Kleiman is a subtle and original thinker on drug policy, but I believe he's wrong to attack those who try to debunk hysterical drugs coverage.

What's needed is more creative thinking-- like his support for using mandatory testing rather than mandatory treatment as a way to increase recovery and better utilize both treatment and law enforcement resources. He admits that "organizational" obstacles have prevented this approach from being more widely adopted.

I would argue that a large reason those obstacles continue to exist is that the current media narrative on drug problems precludes rational debate. Over and over, it tells the same story of the latest evil drug taking down the latest batch of victims.

This version has no room for inconvenient facts-- it can't say that most users don't become addicts or that hardcore addiction isn't primarily a problem of the middle classes or that addiction is generally driven by histories of trauma, genetic factors, poverty and/or mental illness, not by particular drugs. It can't get its head around the idea that people can and are regularly and safely prescribed methamphetamine and opioids. It can't distinguish between harms related to drugs and harms related to drug policy-- nor can it admit the arbitrary nature of our drug laws and how they originated in prejudice, not data.
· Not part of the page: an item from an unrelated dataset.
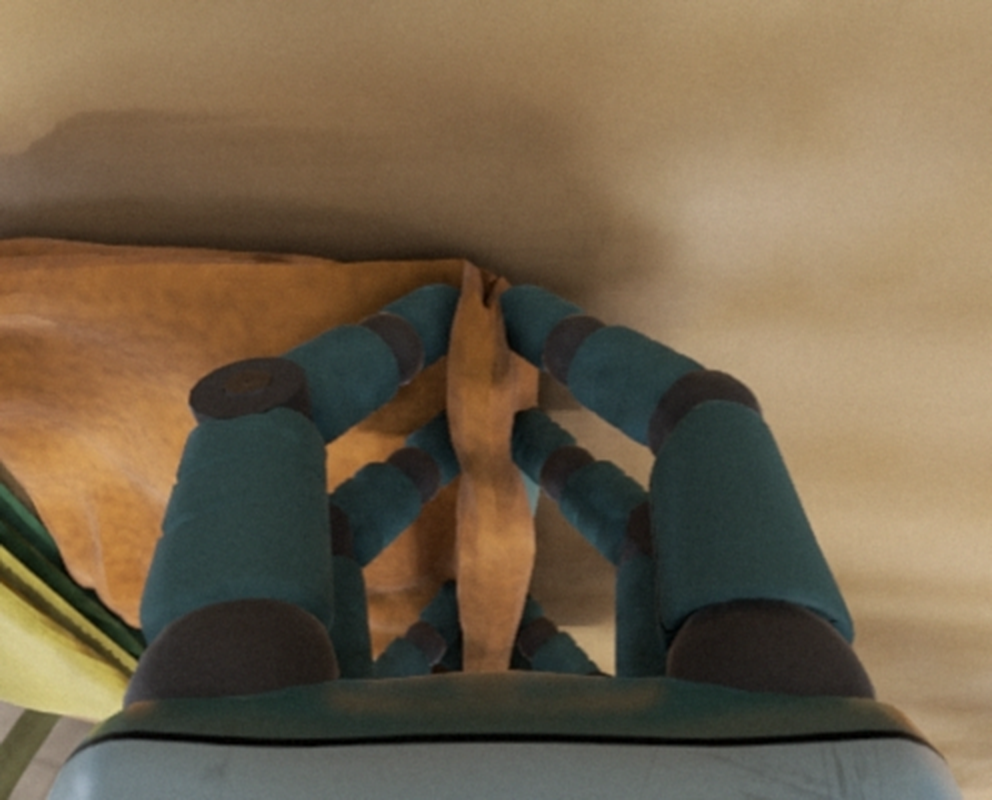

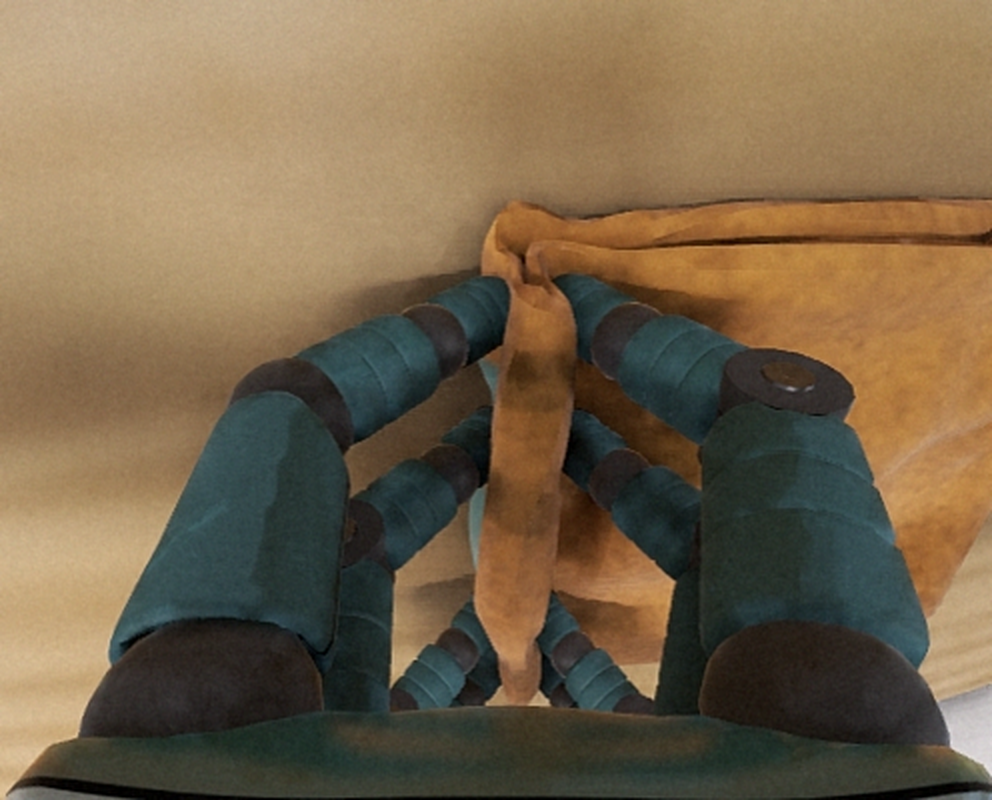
The current narrative demands a nice, neat story of sin and redemption-- where the problem can be solved by simply removing the temptation and kicking the sinner back into shape.

Debunkers are doing a valuable service, I believe, by offering an alternative view, one that questions conventional wisdom and tries to be empirically grounded. The only way we're going to get better drug policy and the best possible data to drive it is if we begin to cut down the myths that sustain this one.